The most convincing explanation of Fitzgerald’s failure was made by Nunnally Johnson, who wrote the highly successful scripts for The Grapes of Wrath (1940) and Tobacco Road (1941). He felt Fitzgerald had abandoned fiction, which he had
mastered, to grope around in a medium for which he had no instinct or training. His transformation from professional novelist to amateur screenwriter, even when adapting his own fiction, led Fitzgerald, who had no belief in films as an art form, to debase his talent and offer the kind of work he thought was required:
This amateurism of Fitzgerald’s led him into all kinds of naive enthusiasm about his own work in pictures, which so far as I could see was never very good. He was immensely proud of a script that he did [in 1940] from his short story “Babylon Revisited,” one of the very best he or any other American short story writer ever wrote, but I read it a few years ago and to me it is unusable.

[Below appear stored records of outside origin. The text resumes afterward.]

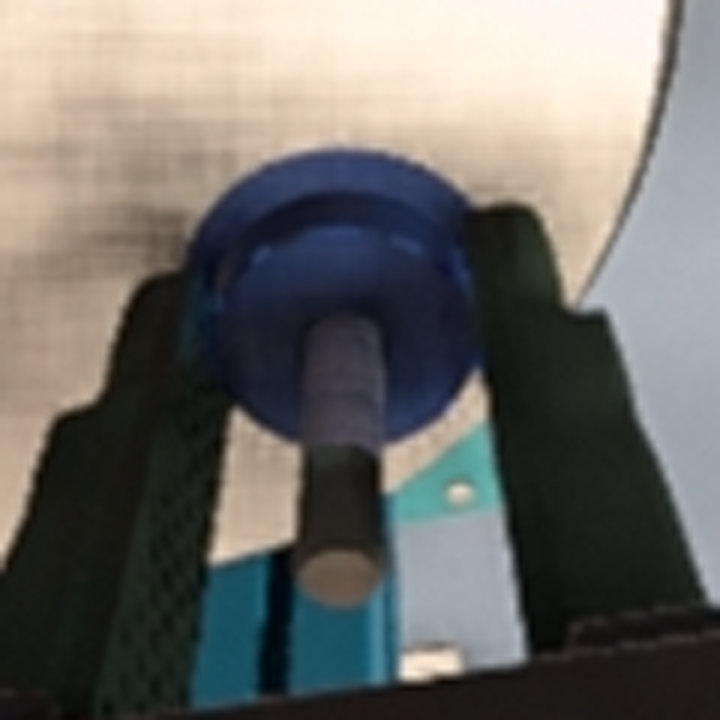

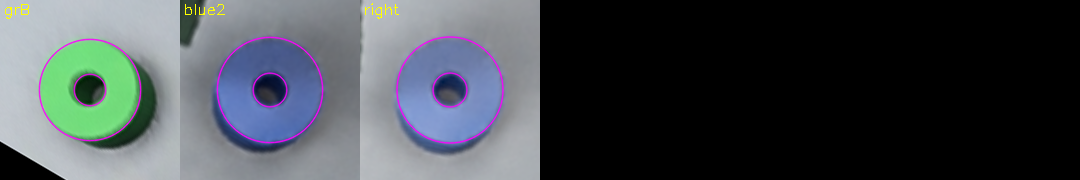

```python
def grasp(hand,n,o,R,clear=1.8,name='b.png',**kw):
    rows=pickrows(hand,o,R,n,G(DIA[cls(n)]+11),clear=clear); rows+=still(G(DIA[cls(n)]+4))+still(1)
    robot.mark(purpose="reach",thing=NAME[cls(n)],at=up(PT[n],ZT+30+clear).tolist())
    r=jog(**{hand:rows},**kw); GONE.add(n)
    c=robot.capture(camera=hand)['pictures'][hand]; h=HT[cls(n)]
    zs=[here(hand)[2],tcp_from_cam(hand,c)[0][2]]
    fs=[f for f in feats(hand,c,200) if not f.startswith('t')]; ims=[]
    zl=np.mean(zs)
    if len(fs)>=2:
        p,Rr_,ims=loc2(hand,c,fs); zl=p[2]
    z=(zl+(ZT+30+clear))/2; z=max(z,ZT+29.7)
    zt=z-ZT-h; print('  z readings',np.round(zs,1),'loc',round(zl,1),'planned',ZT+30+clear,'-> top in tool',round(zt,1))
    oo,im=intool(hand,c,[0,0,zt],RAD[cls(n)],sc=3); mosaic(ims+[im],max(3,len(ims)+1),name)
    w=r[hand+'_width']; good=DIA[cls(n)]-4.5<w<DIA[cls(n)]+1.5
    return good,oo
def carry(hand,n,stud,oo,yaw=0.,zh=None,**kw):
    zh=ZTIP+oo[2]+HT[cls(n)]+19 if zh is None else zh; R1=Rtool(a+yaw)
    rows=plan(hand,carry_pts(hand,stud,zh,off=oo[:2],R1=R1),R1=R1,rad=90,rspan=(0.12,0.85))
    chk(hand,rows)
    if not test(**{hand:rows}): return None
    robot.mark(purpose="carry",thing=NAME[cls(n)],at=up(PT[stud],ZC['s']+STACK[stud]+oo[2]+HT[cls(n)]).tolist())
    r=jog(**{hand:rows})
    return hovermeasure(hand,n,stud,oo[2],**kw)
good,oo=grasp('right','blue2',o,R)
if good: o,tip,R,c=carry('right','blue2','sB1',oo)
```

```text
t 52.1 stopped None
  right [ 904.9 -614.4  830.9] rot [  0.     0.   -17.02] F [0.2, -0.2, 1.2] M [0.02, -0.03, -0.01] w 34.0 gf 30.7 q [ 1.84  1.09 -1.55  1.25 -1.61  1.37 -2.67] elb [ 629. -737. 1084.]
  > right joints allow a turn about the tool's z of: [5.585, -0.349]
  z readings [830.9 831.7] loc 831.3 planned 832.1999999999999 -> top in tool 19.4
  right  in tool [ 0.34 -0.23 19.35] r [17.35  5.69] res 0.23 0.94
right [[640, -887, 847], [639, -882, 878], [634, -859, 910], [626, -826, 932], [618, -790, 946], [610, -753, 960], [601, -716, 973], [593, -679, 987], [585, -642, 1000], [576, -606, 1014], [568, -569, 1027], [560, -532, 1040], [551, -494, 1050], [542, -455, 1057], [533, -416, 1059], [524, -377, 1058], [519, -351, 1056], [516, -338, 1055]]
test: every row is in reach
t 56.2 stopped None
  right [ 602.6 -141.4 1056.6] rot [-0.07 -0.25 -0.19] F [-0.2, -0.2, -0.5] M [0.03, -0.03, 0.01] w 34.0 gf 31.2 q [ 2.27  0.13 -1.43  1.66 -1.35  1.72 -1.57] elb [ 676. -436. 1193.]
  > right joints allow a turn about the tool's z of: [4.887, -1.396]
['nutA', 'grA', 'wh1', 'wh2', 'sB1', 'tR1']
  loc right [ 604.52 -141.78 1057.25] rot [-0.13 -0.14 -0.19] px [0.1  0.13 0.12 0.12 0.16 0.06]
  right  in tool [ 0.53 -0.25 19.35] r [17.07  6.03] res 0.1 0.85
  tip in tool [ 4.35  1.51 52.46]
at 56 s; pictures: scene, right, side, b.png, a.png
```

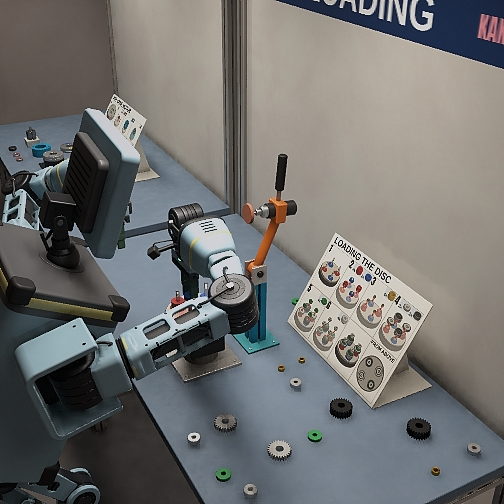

To me he managed to destroy every vestige of all the fineness in his own story. He padded it out with junk and nonsense and corn to an unbelievable extent. . . .
He floundered badly as a screen writer and his failure here was no miscarriage of justice. . . . He was next to useless. He had wit in his conversation and he had wit in narration but what he set down for wit in his dialogue always seemed to me rather trifling wisecracks.